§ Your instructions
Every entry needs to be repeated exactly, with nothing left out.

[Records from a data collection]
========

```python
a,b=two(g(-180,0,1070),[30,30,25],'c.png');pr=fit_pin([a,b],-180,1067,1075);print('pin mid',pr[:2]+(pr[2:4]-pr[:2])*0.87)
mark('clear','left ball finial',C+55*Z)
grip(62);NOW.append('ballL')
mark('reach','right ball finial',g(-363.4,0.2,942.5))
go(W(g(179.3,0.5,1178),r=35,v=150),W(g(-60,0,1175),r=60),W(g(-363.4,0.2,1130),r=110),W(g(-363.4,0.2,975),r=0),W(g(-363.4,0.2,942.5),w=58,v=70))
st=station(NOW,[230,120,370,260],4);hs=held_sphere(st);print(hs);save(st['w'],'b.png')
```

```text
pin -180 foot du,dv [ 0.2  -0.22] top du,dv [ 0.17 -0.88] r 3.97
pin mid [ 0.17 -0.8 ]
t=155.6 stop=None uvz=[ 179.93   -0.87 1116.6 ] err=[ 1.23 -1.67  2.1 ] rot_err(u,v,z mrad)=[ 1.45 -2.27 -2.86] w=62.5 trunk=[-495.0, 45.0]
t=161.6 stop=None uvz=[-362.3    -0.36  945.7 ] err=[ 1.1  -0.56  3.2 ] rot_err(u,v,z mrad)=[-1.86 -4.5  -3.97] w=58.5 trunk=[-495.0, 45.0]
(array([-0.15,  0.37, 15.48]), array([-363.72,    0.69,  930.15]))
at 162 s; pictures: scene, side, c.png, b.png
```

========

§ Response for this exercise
```python
a,b=two(g(-180,0,1070),[30,30,25],'c.png');pr=fit_pin([a,b],-180,1067,1075);print('pin mid',pr[:2]+(pr[2:4]-pr[:2])*0.87)
mark('clear','left ball finial',C+55*Z)
grip(62);NOW.append('ballL')
mark('reach','right ball finial',g(-363.4,0.2,942.5))
go(W(g(179.3,0.5,1178),r=35,v=150),W(g(-60,0,1175),r=60),W(g(-363.4,0.2,1130),r=110),W(g(-363.4,0.2,975),r=0),W(g(-363.4,0.2,942.5),w=58,v=70))
st=station(NOW,[230,120,370,260],4);hs=held_sphere(st);print(hs);save(st['w'],'b.png')
```

```text
pin -180 foot du,dv [ 0.2  -0.22] top du,dv [ 0.17 -0.88] r 3.97
pin mid [ 0.17 -0.8 ]
t=155.6 stop=None uvz=[ 179.93   -0.87 1116.6 ] err=[ 1.23 -1.67  2.1 ] rot_err(u,v,z mrad)=[ 1.45 -2.27 -2.86] w=62.5 trunk=[-495.0, 45.0]
t=161.6 stop=None uvz=[-362.3    -0.36  945.7 ] err=[ 1.1  -0.56  3.2 ] rot_err(u,v,z mrad)=[-1.86 -4.5  -3.97] w=58.5 trunk=[-495.0, 45.0]
(array([-0.15,  0.37, 15.48]), array([-363.72,    0.69,  930.15]))
at 162 s; pictures: scene, side, c.png, b.png
```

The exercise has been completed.